Gene-editing pioneers launch genetic medicines company

Scientific pioneers David R Liu, Feng Zhang and J Keith Joung have announced the launch of Beam Therapeutics, said to be the first company to pursue the development of new therapies using CRISPR base editing technology.

Beam Therapeutics will build on its co-founders’ work advancing CRISPR gene editing, developing precision genetic medicines that make edits to individual base pairs in the genetic code. The company’s research will focus on multiple DNA base editor platforms developed in Liu’s lab at Harvard University, as well as on the RNA base editor platform developed by Zhang at the Broad Institute of MIT and Harvard.

DNA is made up of billions of nucleobases (bases), each represented by a single letter (A, G, T, C), which are subsequently encoded in RNA messages for expression by the cell. Base editors are capable of precisely targeting and directly editing just one base out of billions within the genome, without cutting the DNA or RNA. Beam aims to use these technologies to generate a broad pipeline of precision genetic medicines that repair disease-causing point mutations, write in protective genetic variations or modulate the expression or function of disease-causing genes.

“Base editors are capable of making single-base changes with high efficiency and unprecedented control,” said Beam CEO John Evans. “Beam has assembled the key technologies in base editing and is dedicated to establishing base editors as a new therapeutic option for patients with serious diseases.”

Beam’s first licence agreement is with Harvard University for base editing technologies in the field of human therapeutics. This licence covers two base editing platforms developed in Liu’s lab in Harvard’s Department of Chemistry and Chemical Biology. The first is the C base editor (‘BE’), originally published in Nature in 2016, which features Cas9 linked to a cytidine deaminase to deliver programmable C-to-T or G-to-A edits in DNA. The second is the A base editor (‘ABE’), published in Nature in 2017, which features Cas9 linked to an evolved form of adenosine deaminase capable of editing DNA to deliver programmable A-to-G or T-to-C edits.

In a second agreement with the Broad Institute, Beam is able to acquire RNA base editing technologies from Zhang’s lab.

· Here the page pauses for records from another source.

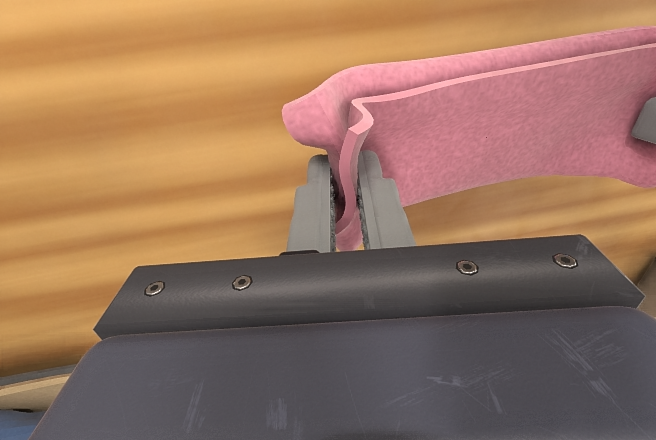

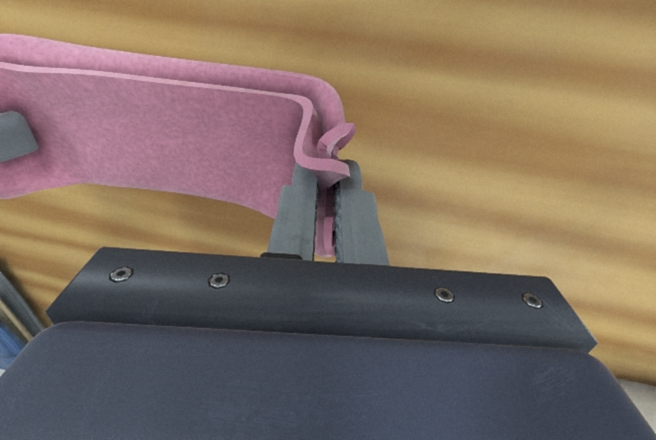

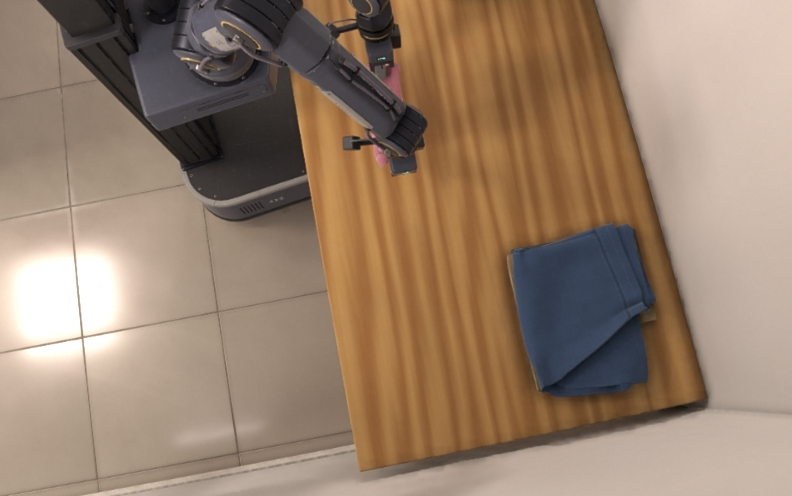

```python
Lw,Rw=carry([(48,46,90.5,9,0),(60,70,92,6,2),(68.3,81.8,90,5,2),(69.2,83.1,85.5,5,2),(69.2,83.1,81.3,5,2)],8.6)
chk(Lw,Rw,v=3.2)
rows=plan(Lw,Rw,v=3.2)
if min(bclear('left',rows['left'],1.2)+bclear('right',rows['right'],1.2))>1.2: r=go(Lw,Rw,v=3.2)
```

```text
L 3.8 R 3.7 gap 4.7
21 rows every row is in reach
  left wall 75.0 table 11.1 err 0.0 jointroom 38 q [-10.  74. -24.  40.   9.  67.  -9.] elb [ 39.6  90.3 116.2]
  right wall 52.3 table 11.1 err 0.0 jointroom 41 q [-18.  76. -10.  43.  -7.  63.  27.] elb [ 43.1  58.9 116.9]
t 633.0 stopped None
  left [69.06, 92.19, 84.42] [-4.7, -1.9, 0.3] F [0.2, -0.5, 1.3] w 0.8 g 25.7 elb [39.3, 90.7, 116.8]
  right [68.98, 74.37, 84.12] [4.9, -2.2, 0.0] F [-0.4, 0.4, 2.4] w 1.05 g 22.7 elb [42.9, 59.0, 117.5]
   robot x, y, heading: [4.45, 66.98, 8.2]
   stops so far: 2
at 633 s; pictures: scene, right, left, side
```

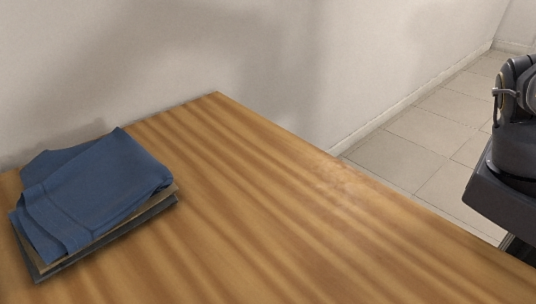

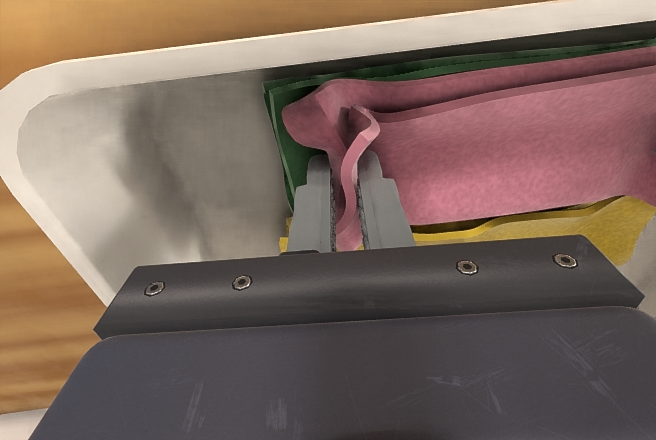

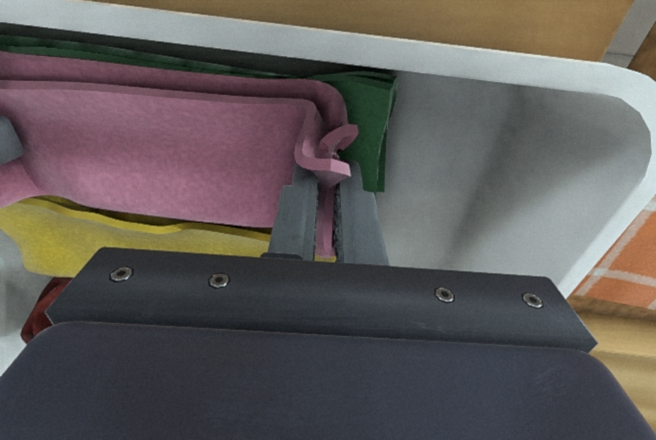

This includes the RNA editor platform (‘REPAIR’), first published in Science in 2017, which features Cas13 linked to an adenosine deaminase to deliver single base A-to-G editing of RNA transcripts.

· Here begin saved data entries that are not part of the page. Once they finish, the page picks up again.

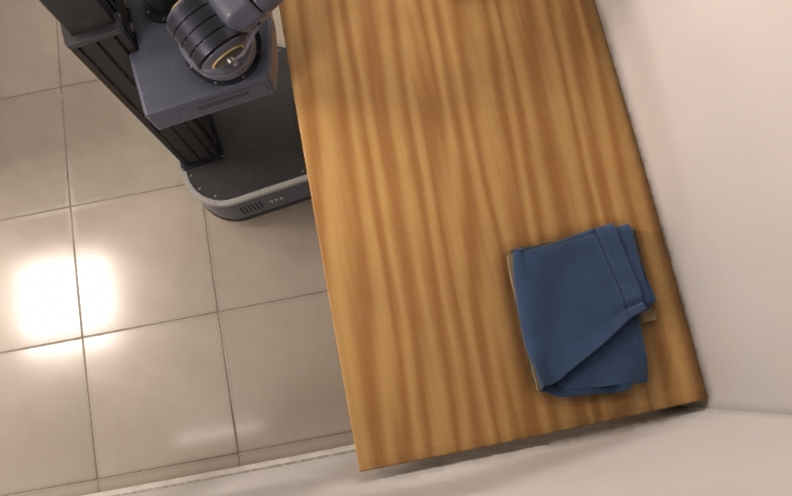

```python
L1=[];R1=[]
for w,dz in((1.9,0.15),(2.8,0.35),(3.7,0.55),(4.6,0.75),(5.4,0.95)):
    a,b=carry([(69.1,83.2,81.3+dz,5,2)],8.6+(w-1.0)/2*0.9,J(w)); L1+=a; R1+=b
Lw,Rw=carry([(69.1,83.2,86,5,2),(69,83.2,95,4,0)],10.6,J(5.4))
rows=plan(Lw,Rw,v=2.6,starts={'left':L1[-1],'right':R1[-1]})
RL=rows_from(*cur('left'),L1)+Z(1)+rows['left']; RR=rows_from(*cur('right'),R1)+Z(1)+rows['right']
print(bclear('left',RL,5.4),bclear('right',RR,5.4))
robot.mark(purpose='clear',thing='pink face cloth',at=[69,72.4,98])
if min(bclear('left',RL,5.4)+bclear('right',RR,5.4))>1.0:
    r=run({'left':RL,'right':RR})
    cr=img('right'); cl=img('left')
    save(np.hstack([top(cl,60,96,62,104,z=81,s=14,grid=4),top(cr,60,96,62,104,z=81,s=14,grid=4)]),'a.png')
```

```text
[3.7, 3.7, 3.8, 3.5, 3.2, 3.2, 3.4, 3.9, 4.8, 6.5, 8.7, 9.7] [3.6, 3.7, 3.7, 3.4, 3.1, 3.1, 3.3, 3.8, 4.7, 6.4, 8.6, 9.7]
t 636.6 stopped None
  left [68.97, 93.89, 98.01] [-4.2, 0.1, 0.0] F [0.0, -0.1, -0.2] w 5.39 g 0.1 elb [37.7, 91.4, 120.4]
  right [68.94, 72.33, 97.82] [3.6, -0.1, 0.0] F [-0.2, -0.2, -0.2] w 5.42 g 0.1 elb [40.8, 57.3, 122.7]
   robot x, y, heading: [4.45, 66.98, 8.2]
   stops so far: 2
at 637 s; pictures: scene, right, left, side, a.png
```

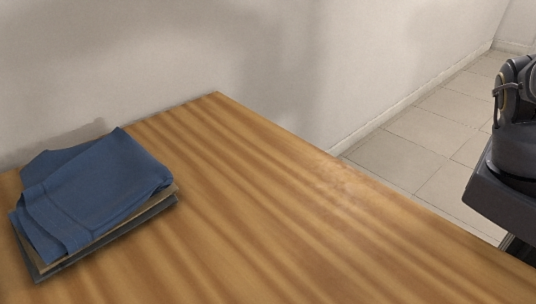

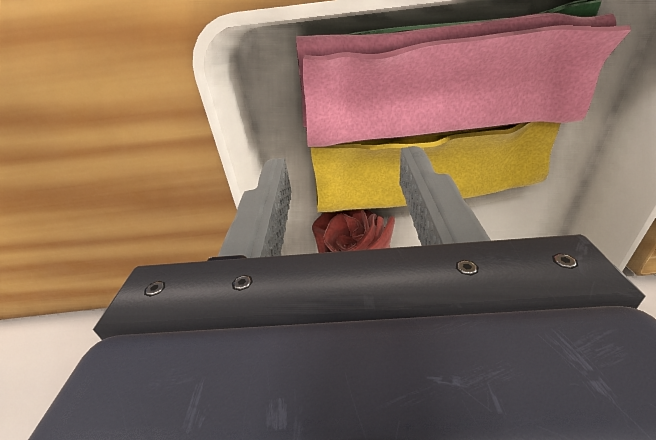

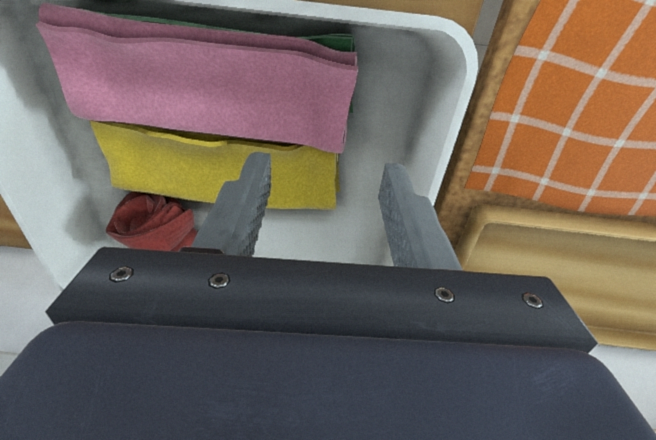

Both licences provide an initial period of exclusivity for human therapeutic use, after which time there is a mechanism to extend a licence to others on an individual gene target basis if the technology is not being actively developed for that target.

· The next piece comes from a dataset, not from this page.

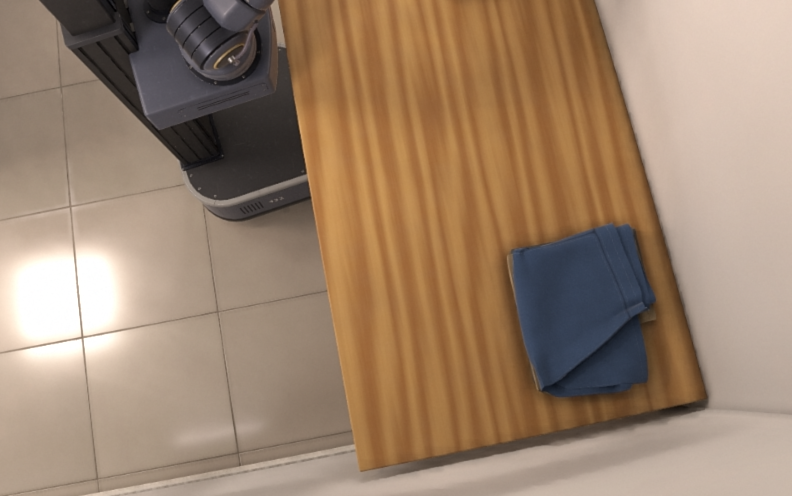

Finally, Beam has entered into a licensing and option agreement with Editas Medicine for exclusive rights to certain intellectual property licensed to Editas Medicine by Harvard, the Broad Institute and Massachusetts General Hospital (MGH), as well as to certain Editas Medicine technologies. Under this agreement, Beam has received an exclusive sublicence to patent filings by Harvard for base editing technologies developed in the Liu Lab and patent filings by MGH for CRISPR technology developed in the Joung Lab, as well as an exclusive option for future sublicensing of additional Cas9 patent families and Cpf1 patent families in the field of base editing. In return, Editas Medicine has received an equity stake in Beam and will be eligible for royalties on medicines utilising the related intellectual property and technologies.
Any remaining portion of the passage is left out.